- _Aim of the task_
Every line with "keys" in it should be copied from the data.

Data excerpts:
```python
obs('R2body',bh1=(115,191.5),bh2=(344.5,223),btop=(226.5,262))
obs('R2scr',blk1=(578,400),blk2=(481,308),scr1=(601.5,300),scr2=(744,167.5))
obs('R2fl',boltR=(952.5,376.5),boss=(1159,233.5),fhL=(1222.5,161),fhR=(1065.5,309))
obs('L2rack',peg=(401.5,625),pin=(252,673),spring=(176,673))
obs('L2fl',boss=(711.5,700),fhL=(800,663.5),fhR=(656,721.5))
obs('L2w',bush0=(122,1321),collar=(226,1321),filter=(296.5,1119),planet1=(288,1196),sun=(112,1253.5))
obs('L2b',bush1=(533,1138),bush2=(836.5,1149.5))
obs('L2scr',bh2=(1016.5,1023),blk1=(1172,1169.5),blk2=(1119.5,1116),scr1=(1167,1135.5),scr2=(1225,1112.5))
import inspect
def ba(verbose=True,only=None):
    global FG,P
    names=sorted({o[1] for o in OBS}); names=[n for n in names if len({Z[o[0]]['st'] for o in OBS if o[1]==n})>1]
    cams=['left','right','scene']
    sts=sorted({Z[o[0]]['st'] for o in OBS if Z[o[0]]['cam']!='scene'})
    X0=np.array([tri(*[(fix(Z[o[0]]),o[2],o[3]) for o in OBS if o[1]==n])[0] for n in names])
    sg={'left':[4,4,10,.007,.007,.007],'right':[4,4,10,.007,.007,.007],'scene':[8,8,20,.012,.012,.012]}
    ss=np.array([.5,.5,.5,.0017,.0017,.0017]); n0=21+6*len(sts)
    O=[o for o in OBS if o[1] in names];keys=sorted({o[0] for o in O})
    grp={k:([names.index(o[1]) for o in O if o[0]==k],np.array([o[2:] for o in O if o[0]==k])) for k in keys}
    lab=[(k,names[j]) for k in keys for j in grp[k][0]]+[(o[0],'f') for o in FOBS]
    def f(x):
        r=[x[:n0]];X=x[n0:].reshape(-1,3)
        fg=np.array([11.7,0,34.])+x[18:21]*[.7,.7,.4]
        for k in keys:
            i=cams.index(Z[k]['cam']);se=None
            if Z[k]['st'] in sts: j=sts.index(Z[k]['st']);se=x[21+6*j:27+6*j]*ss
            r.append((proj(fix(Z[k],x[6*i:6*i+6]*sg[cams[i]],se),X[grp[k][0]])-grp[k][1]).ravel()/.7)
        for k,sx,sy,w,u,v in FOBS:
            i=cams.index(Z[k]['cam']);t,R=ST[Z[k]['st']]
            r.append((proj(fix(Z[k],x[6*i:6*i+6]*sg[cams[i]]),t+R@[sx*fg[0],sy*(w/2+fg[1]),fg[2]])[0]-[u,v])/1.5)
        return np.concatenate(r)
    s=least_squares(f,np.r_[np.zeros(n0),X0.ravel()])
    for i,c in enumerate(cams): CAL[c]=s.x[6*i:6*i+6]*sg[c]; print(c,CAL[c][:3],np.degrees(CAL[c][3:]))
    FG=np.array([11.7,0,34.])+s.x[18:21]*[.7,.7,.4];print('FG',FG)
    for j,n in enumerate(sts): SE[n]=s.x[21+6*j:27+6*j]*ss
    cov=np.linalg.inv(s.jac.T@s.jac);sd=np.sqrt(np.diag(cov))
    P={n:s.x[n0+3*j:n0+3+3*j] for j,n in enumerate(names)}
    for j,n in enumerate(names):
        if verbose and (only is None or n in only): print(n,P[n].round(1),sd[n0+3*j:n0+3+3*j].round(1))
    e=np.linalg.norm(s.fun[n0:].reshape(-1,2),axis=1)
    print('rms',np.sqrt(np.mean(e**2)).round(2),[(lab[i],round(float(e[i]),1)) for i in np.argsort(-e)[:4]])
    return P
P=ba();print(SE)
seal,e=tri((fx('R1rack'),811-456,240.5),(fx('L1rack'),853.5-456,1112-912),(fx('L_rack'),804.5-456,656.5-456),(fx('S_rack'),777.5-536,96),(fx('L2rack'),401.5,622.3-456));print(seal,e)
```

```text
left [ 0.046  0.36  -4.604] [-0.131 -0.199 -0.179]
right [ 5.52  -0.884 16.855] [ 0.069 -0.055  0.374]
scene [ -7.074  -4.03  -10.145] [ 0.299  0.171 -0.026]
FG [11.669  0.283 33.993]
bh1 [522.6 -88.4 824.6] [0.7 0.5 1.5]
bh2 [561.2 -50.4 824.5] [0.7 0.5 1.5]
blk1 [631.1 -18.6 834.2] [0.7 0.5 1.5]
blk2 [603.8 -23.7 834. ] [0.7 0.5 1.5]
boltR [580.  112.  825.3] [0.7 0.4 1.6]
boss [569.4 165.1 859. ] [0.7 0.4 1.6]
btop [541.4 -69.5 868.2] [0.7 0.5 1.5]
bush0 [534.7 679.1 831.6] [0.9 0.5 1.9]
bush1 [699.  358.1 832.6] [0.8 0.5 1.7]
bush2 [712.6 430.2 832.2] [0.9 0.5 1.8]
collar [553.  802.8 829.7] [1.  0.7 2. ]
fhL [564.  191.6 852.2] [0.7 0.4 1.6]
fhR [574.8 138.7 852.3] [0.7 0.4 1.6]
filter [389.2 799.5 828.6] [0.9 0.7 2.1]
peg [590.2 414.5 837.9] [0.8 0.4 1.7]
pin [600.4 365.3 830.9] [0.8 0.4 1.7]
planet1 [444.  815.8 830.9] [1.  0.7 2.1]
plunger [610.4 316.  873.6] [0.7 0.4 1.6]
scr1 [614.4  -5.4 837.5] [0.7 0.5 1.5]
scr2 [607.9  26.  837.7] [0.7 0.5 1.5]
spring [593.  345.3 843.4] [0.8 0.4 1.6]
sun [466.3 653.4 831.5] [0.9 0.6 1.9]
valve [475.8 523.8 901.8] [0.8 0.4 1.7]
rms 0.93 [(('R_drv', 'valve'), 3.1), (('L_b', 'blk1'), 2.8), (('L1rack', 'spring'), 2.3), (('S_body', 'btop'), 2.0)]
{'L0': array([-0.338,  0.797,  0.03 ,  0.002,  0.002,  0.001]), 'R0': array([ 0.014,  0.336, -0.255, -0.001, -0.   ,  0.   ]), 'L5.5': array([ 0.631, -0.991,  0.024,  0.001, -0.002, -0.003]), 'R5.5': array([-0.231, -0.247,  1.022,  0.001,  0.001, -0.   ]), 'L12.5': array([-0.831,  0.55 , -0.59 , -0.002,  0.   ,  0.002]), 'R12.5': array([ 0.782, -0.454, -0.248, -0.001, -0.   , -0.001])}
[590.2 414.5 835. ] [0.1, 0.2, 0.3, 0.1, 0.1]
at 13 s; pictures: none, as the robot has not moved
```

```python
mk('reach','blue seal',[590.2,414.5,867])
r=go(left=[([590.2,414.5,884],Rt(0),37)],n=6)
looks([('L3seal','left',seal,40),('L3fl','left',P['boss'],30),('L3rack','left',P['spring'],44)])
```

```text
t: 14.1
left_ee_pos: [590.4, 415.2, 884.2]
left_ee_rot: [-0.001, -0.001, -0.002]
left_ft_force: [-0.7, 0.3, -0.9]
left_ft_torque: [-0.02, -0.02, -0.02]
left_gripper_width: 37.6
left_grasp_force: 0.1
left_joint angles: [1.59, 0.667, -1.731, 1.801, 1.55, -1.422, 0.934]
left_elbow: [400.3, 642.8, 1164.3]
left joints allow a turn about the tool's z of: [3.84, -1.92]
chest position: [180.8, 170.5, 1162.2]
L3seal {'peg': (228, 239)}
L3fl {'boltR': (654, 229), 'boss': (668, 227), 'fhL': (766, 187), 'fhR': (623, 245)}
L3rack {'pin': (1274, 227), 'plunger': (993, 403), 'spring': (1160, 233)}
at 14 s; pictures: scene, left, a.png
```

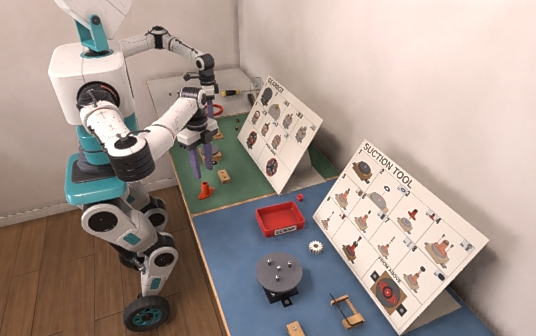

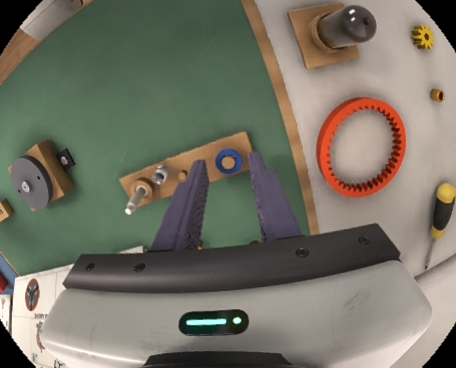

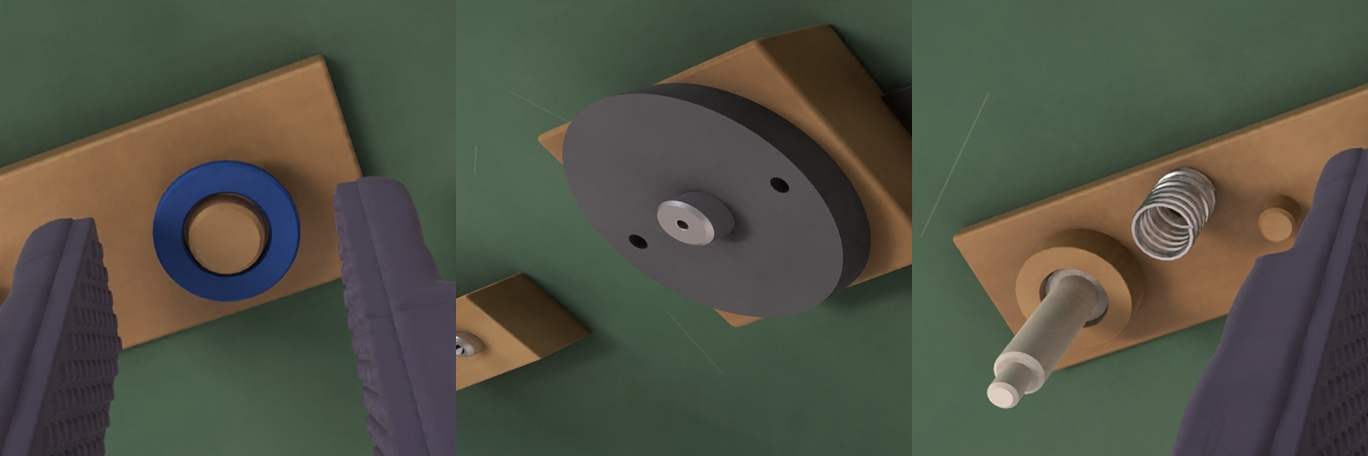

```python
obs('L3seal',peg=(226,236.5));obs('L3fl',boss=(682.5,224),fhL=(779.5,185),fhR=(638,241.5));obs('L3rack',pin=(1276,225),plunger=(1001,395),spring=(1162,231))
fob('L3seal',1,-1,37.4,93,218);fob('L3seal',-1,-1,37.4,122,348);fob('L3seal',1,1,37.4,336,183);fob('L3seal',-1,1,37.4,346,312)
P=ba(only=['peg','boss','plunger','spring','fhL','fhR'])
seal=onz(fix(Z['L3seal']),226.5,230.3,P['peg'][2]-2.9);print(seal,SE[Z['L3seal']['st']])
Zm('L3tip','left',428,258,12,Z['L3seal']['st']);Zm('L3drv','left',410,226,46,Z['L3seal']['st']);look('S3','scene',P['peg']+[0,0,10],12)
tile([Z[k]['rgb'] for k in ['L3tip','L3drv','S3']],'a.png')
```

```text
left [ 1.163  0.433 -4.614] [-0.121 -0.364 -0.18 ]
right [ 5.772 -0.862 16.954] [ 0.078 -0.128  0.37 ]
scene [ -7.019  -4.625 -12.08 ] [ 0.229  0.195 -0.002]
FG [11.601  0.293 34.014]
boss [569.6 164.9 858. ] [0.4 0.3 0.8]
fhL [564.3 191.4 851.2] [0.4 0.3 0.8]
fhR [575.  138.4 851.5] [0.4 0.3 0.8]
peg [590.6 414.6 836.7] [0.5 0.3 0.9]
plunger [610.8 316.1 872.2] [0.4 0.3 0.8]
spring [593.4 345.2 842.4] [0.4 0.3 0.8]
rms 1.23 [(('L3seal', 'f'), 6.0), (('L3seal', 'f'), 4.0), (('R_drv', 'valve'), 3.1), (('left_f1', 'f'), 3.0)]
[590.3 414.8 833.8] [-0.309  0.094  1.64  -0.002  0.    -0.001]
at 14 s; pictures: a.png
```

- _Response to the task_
    O=[o for o in OBS if o[1] in names];keys=sorted({o[0] for o in O})
    grp={k:([names.index(o[1]) for o in O if o[0]==k],np.array([o[2:] for o in O if o[0]==k])) for k in keys}
    lab=[(k,names[j]) for k in keys for j in grp[k][0]]+[(o[0],'f') for o in FOBS]
        for k in keys:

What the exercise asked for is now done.